What about the casts? Or about the GC, and the throws in the destructors when the Likely goes out of scope?

cheers, Paolo

%u wrote:
> == Quote from Sean Kelly (sean@f4.ca)'s article
> 
>> However, different
>> people have different needs in this area.  Some may
>> want such functions to throw an exception on error,
>> others may want a return code, etc.
> 
> Out of interest, have you seen Andrei's "The Power of None" paper? Quite a cute
> approach to this problem, and IIRC it should be doable in D.
> 
> cheers
> Mike
April 18, 2007
Paolo Invernizzi wrote:
> Very very very cool! We'll use it for sure in our C++ works!
> But is it really doable in D?
> What about the casts? Or about the GC, and the throws in the destructors when the Likely goes out of scope?

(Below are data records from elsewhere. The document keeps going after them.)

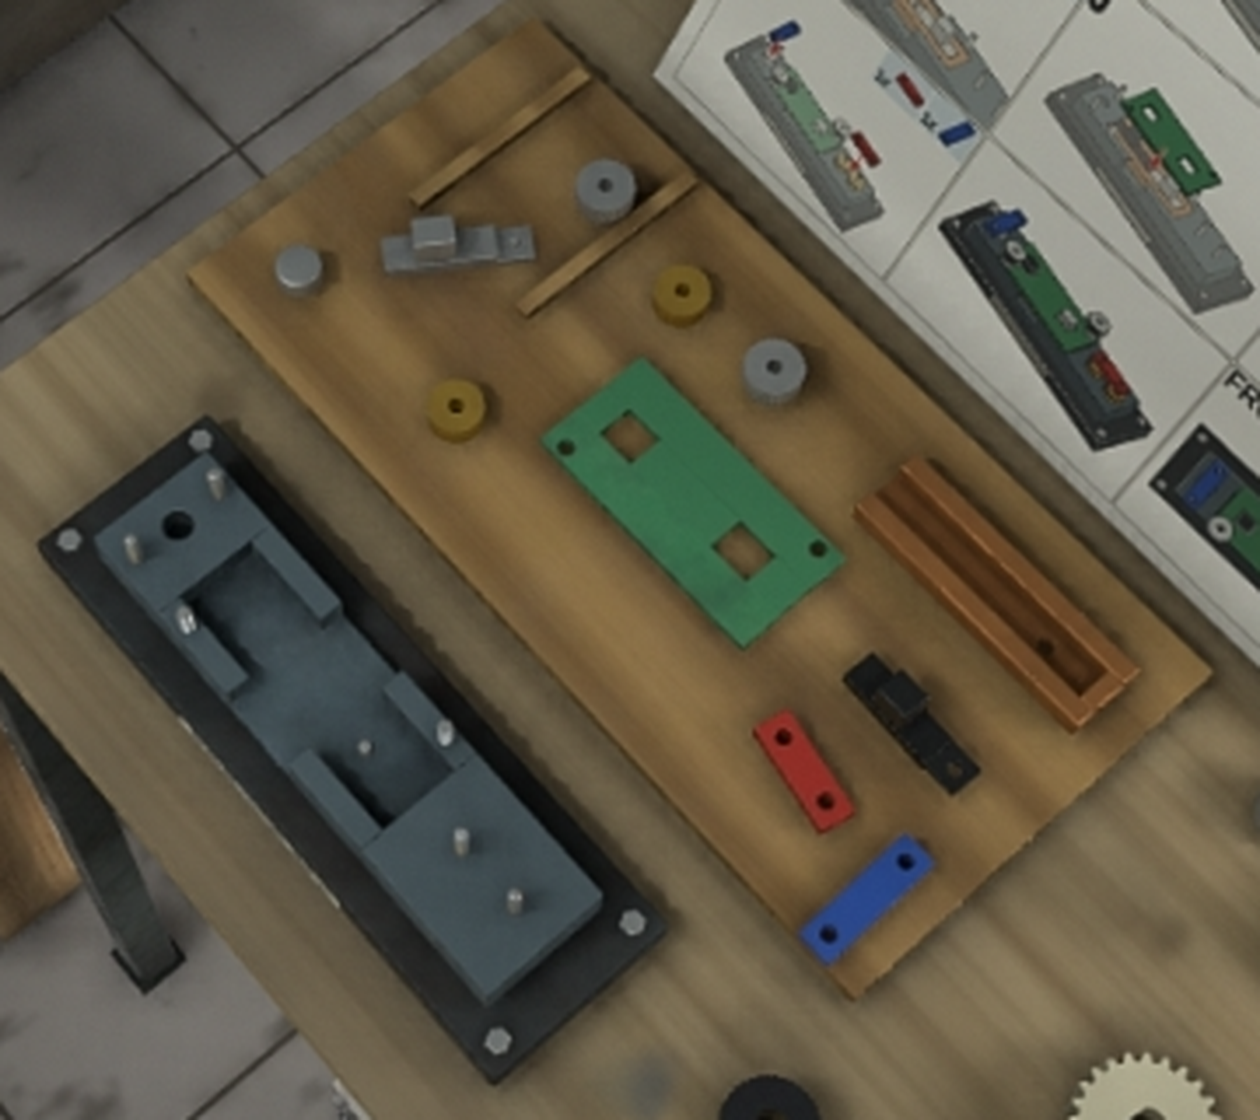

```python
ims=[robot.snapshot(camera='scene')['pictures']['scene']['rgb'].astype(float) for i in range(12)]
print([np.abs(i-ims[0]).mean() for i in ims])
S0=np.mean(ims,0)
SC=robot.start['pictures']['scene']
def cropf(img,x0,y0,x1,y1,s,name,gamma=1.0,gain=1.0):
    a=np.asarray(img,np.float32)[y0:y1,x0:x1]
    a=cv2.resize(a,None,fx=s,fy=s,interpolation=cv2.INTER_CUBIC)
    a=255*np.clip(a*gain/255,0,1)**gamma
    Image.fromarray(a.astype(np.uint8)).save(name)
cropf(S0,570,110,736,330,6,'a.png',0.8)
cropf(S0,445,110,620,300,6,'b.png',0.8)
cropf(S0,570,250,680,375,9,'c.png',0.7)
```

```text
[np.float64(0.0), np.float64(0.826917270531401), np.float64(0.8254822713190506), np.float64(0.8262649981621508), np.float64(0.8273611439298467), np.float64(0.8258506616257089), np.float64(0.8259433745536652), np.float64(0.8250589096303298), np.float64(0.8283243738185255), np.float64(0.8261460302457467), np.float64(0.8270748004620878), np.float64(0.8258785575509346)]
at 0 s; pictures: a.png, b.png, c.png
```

I haven't looked at the slides yet, but it is illegal to throw an exception from a dtor in D, just as in C++.  Doing so in Tango will cause the app to exit under normal circumstances.


Sean
April 19, 2007
Sean Kelly wrote:
> Paolo Invernizzi wrote:
>> Very very very cool! We'll use it for sure in our C++ works!
>> But is it really doable in D?
>> What about the casts? Or about the GC, and the throws in the
>> destructors when the Likely goes out of scope?
> 
> I haven't looked at the slides yet, but it is illegal to throw an exception from a dtor in D, just as in C++.

It's not illegal in C++, just generally ill-advised
as it will terminate() the program if it occurs
during stack unwinding while another exception is
active.

-- James
April 19, 2007
James Dennett wrote:
> Sean Kelly wrote:
>> Paolo Invernizzi wrote:
>>> Very very very cool! We'll use it for sure in our C++ works!
>>> But is it really doable in D?
>>> What about the casts? Or about the GC, and the throws in the
>>> destructors when the Likely goes out of scope?
>> I haven't looked at the slides yet, but it is illegal to throw an
>> exception from a dtor in D, just as in C++. 
> 
> It's not illegal in C++, just generally ill-advised
> as it will terminate() the program if it occurs
> during stack unwinding while another exception is
> active.

True enough.  Throwing from a dtor isn't illegal, just effectively prohibited.  It's more than just a popular convention though, since many STL classes provide nothrow guarantees from their dtors.